E2F-1 cooperates with topoisomerase II inhibition and DNA damage to selectively augment p53-independent apoptosis

Mutations in the retinoblastoma (pRb) tumor suppressor pathway including its cyclin-cdk regulatory kinases, or cdk inhibitors, are a hallmark of most cancers and allow unrestrained E2F-1 transcription factor activity, which leads to unregulated G(1)-to-S-phase cell cycle progression. Moderate levels of E2F-1 overexpression are tolerated in interleukin 3 (IL3)-dependent 32D.3 myeloid progenitor cells, yet this induces apoptosis when these cells are deprived of IL-3. However, when E2F activity is augmented by coexpression of its heterodimeric partner, DP-1, the effects of survival factors are abrogated.

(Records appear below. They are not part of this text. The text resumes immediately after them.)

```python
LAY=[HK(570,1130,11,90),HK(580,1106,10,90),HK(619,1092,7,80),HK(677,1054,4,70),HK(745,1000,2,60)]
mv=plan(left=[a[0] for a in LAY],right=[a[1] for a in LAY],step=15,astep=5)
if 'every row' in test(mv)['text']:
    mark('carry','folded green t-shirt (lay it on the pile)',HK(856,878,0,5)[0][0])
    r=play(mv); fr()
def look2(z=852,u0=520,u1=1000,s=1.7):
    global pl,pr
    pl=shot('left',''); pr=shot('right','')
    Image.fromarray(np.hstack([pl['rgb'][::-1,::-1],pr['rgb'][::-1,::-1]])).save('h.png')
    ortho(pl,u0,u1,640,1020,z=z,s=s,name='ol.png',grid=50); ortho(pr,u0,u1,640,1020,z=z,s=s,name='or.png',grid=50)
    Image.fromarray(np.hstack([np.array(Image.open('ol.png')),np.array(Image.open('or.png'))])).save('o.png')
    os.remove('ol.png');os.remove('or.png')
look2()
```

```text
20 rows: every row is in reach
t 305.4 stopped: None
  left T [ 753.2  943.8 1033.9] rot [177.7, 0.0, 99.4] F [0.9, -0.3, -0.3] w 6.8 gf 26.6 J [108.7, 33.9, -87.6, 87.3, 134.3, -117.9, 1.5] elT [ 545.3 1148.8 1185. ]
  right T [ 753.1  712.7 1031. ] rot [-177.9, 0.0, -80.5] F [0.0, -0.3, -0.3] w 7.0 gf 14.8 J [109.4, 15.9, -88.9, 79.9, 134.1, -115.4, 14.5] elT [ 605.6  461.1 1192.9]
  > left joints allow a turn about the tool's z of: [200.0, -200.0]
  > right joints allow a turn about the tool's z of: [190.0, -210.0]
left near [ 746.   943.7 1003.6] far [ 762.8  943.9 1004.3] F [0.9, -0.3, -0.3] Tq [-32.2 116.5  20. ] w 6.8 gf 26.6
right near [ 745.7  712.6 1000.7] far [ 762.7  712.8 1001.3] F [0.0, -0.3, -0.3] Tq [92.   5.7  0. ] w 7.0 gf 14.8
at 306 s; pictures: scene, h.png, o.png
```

To determine whether enforced E2F-1 expression selectively sensitizes cells to cytotoxic agents, we examined the effects of chemotherapeutic agents and radiation used in cancer therapy. E2F-1 overexpression in the myeloid cells preferentially sensitized cells to apoptosis when they were treated with the topoisomerase II inhibitor etoposide. Although E2F-1 alone induces moderate levels of p53 and treatment with drugs markedly increased p53, the deleterious effects of etoposide in E2F-1-overexpressing cells were independent of p53 accumulation. Coexpression of Bcl-2 and E2F-1 in 32D.3 cells protected them from etoposide-mediated apoptosis. However, Bcl-2 also prevented apoptosis of these cells upon exposure to 5-fluorouracil and doxorubicin, which were also cytotoxic for control cells. Pretreating E2F-1-expressing cells with ICRF-193, a second topoisomerase II inhibitor that does not damage DNA, protected the cells from etoposide-induced apoptosis. However, ICRF-193 cooperated with DNA-damaging agents to induce apoptosis. Therefore, topoisomerase II inhibition and DNA damage can cooperate to selectively induce p53-independent apoptosis in cells that have unregulated E2F-1 activity resulting from mutations in the pRb pathway.